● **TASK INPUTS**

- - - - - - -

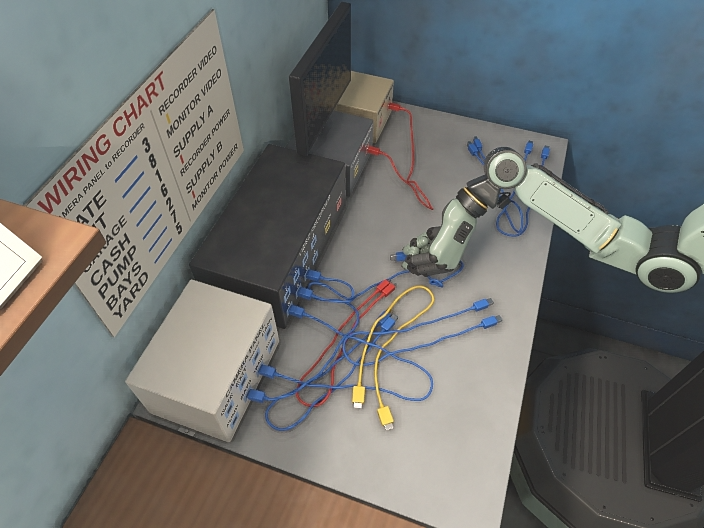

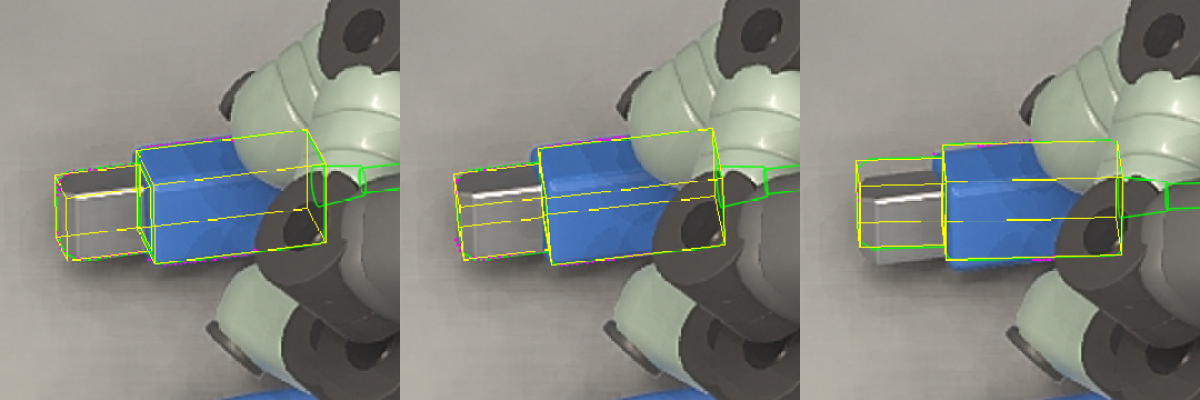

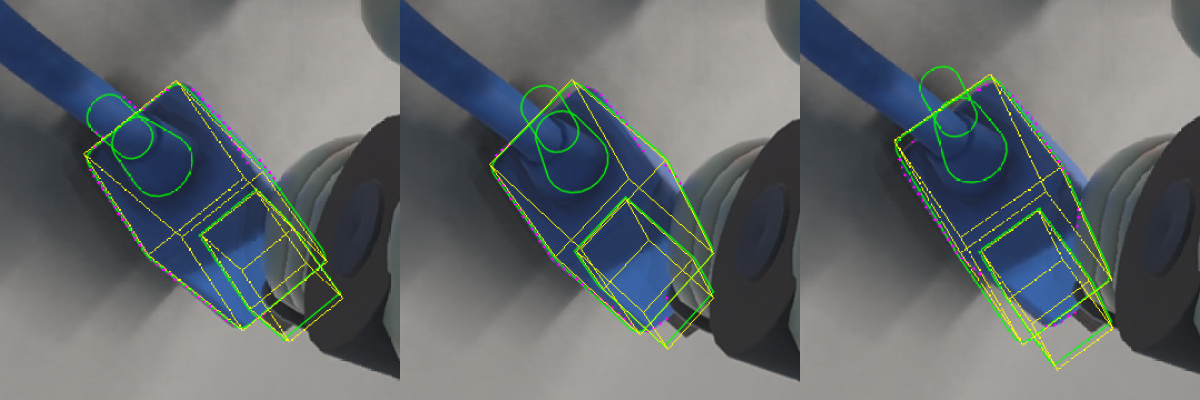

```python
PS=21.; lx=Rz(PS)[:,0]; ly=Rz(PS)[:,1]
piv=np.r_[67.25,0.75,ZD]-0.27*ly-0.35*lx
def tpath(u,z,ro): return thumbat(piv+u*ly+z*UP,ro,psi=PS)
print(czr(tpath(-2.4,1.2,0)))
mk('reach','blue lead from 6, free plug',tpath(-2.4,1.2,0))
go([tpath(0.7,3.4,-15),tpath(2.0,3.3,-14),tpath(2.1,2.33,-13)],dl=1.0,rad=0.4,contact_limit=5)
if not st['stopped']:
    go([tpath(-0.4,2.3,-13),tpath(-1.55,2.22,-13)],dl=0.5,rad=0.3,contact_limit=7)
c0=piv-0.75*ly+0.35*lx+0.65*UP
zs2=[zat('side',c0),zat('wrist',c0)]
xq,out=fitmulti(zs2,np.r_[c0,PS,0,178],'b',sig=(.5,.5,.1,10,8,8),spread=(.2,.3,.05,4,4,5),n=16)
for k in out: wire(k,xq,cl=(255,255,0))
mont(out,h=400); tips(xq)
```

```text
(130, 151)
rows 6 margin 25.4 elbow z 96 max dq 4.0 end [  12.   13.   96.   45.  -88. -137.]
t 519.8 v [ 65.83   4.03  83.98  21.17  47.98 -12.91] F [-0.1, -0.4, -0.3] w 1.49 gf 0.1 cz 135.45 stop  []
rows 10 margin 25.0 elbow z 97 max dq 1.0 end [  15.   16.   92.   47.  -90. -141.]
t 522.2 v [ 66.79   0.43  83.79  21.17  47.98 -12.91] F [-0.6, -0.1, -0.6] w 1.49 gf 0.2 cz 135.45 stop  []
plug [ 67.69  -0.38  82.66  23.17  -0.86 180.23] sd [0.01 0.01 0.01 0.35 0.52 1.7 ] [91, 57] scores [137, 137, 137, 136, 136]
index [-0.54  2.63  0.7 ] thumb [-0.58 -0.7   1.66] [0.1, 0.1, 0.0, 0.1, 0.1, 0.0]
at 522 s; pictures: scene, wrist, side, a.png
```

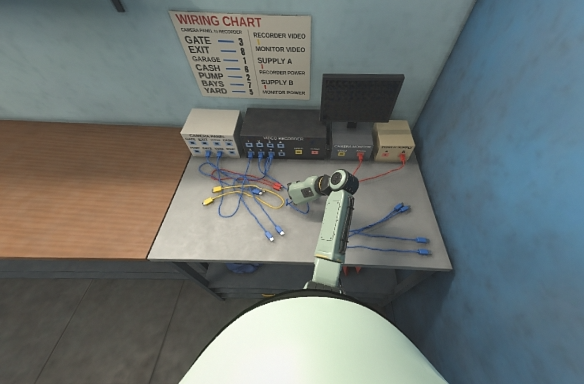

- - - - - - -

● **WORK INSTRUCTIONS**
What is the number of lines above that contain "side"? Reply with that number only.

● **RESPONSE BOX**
2